Is God the God of the dead? No, but of the living! He IS the God of Abraham, and Isaac and Jacob! The God of David and Samuel! The God of Paul and Barnabas and John Chrystostom and Martin Luther and John Bunyon and all the saints and martyrs of the ages, who now enjoy the fulfillment of His promise and wait for us to join them there. He is the God of the living, and His saints will appear in glory!

BACK ON THE ROAD

The last thing I want to point out today is that they came down from the mountain. The heavenly visitors disappeared, the cloud was lifted, Jesus’ appearance turned back to what it had been.

This should be another source of encouragement for us who believe. There may be times when we sense this glory; what we refer to often as ‘mountain top experiences’. But when the glory is gone and we have to go about the drudgery of our everyday life, Jesus is still there with us, as He was with them.

When Jesus and His disciples came down from the mountain, they set out on the road to glory. He would reach His goal first, but although they didn’t realize it at the time, it was the beginning of that same road for them.

There was glory at the end. On the way there was work to do; there would be suffering and sacrificing, there would be wonders and miracles, there would be times of agonizing defeat and times of great victory. But in the end they all joined Him in His holy mountain, glorified and full of rejoicing.

That is what awaits every son and daughter in the family of God, believer, and it’s this thought I want to leave you with today. As we continue this short series we’ll see Jesus and His disciples on the road to Jerusalem. We’ll witness the wisdom of our Lord as He throws out warnings and challenges to those who would claim to be His followers, but He never slows His pace. He has set His face for Jerusalem and there will be no stopping or turning from the path.

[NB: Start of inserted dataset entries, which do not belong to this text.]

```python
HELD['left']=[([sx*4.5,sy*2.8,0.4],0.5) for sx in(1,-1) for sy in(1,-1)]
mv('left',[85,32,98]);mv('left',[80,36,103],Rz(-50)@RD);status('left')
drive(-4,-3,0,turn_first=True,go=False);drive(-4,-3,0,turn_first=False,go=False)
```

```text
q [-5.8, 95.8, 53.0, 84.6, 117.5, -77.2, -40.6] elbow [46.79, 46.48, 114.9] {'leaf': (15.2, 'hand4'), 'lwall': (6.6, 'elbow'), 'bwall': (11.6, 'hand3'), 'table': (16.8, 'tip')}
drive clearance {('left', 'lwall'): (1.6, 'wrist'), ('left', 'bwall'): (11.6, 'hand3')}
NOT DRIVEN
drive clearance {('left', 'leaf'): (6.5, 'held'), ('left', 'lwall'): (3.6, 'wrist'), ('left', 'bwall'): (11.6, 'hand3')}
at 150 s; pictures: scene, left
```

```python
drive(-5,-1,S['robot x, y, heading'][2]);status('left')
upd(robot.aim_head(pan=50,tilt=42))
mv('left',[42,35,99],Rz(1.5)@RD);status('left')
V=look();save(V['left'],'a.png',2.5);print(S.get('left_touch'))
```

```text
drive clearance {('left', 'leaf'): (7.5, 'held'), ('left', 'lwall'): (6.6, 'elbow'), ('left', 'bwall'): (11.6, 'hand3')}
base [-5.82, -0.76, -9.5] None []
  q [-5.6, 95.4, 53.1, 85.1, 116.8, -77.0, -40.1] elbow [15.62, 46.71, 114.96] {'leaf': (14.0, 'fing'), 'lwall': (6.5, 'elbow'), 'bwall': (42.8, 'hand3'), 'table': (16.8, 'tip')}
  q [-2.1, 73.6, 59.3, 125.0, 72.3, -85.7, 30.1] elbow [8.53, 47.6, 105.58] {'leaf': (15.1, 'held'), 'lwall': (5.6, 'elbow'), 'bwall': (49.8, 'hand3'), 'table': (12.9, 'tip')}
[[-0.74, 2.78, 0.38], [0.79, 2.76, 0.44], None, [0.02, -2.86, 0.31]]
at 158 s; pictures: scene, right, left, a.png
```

We travel that same road now, if we belong to Him. From the day you first believed, you have been on the road to glory. It’s the one He trod before you, and the one He now leads you down.

The circumstances of your life are not random or accidental, believer. They are God-ordained, and they are designed to transform you into His image, ‘from glory to glory’ as Paul put it.

But the reality of it is that at the end of your road is your rightful place with all the saints, gathered before His Throne glorified, radiant with His likeness, there to enjoy Him and His glory, forever and ever.